I think it’s as done as it needs to be. I might do a tiny bit of texturing to show which portions of the fenders emit light, but that’s about it.

(I am also endlessly amused that without the fenders and wheels, it looks like nothing so much as a high-heeled shoe. That feels appropriate for me to be drawing, doesn’t it?)

modelling is still hard

I spent about three hours poking at this model again. It’s actually starting to look vaguely like some kind of future sports car now! The rear is still pretty vague, but I think my next session will probably be spent on a simple interior and some of the major trim.

I find myself wondering if it should have some kind of two-tone paint job, or just be SOLID RED. I’ll figure that out when it’s done, I suppose. Hell, it’s made of Sufficiently Advanced Technology, maybe it’s covered in chromatophores.

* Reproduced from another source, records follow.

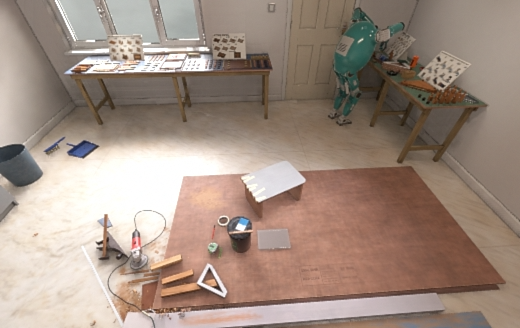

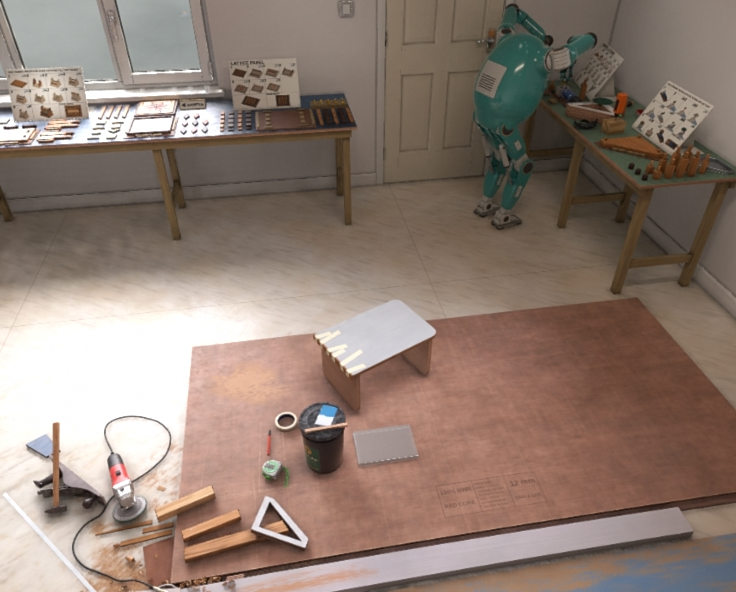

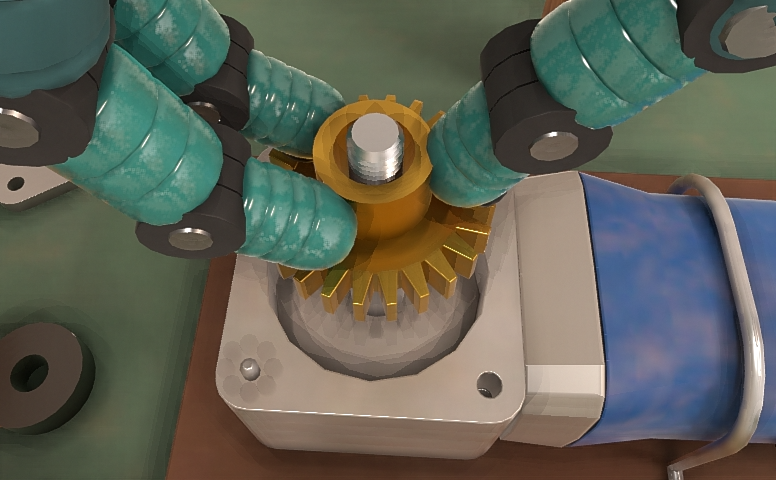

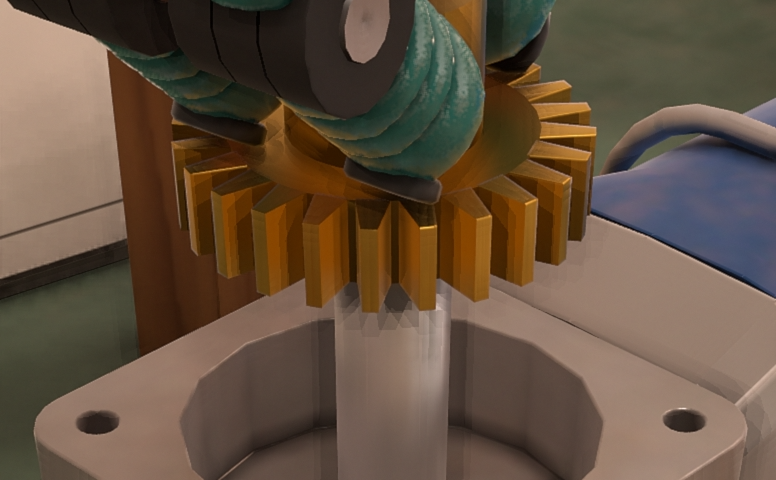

Modeling this thing is taking a while, but I feel like it’s a worthwhile investment given that this car is going to be featuring throughout the next chapter. And if it ends up taking more time than drawing it from scratch in every panel, then, well, at least I’ll have finally learnt something about 3D modeling. New skills are never bad.

modelling is hard

After about two hours of fucking around with Silo, I have made A SLEEK LOAF. Behold!

My workflow for this ended up being:

  1. Make some planes with my reference sketches.
  2. Draw the profile of the car with the create edge tool.
  3. Repeatedly extrude and scale new copies of that profile. Also turn on mirroring.
  4. Figure out how to close the open hole in a way that made nice geometry. I’m not entirely sure what I did.
  5. Subdivide!

Obviously I’ve got a fair amount of stuff left to do but right now I’m inordinately proud of this loaf. I managed to crash Silo a couple of times, and got the model into a confused state I couldn’t recover from except by deleting it and starting from scratch two or three times, but I feel like I may have actually finally put a point or two into 3D modelling.

Ultimately this is going to be a virtual maquette that I’ll use for reference in the next chapter of Rita. Maybe when I’ve finished this I’ll try modeling Rita herself, just to see what I can make happen – it’d be cool to maybe do a 3D printed sculpture of her or something.